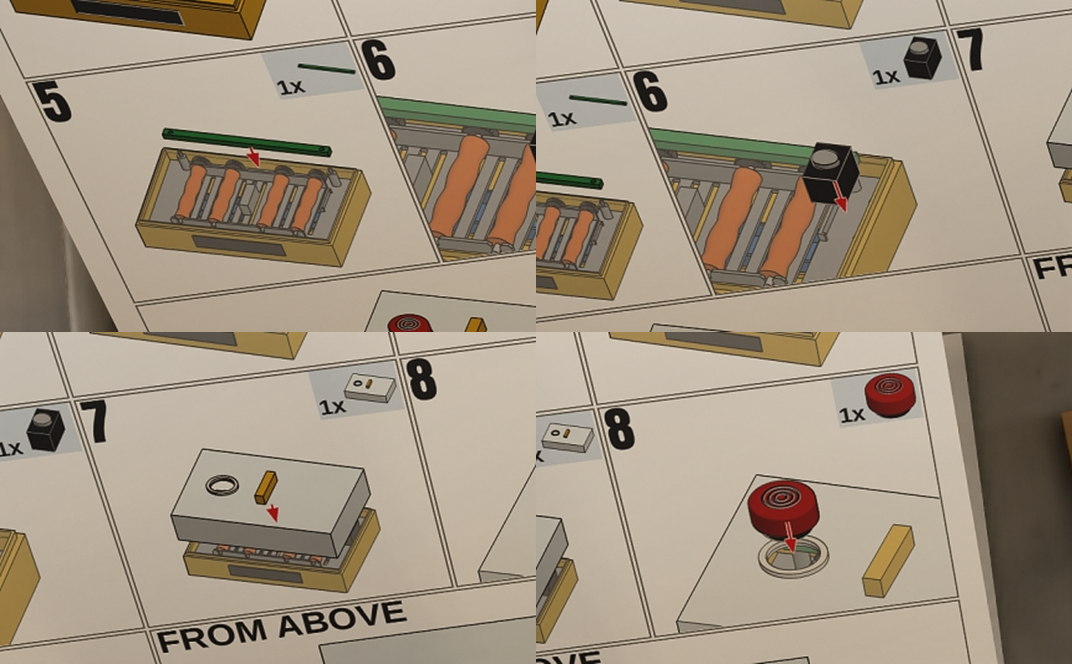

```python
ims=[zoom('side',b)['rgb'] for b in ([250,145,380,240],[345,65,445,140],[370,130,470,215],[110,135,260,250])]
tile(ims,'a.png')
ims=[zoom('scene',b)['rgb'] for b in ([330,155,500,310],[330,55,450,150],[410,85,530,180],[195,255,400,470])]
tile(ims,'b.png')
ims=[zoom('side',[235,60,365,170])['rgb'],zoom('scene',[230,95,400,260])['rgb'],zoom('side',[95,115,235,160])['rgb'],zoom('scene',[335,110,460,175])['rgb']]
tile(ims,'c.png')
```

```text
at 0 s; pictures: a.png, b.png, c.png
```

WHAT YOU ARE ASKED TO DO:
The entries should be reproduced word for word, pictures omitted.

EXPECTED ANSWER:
```python
ims=[zoom('side',b)['rgb'] for b in ([250,145,380,240],[345,65,445,140],[370,130,470,215],[110,135,260,250])]
tile(ims,'a.png')
ims=[zoom('scene',b)['rgb'] for b in ([330,155,500,310],[330,55,450,150],[410,85,530,180],[195,255,400,470])]
tile(ims,'b.png')
ims=[zoom('side',[235,60,365,170])['rgb'],zoom('scene',[230,95,400,260])['rgb'],zoom('side',[95,115,235,160])['rgb'],zoom('scene',[335,110,460,175])['rgb']]
tile(ims,'c.png')
```

```text
at 0 s; pictures: a.png, b.png, c.png
```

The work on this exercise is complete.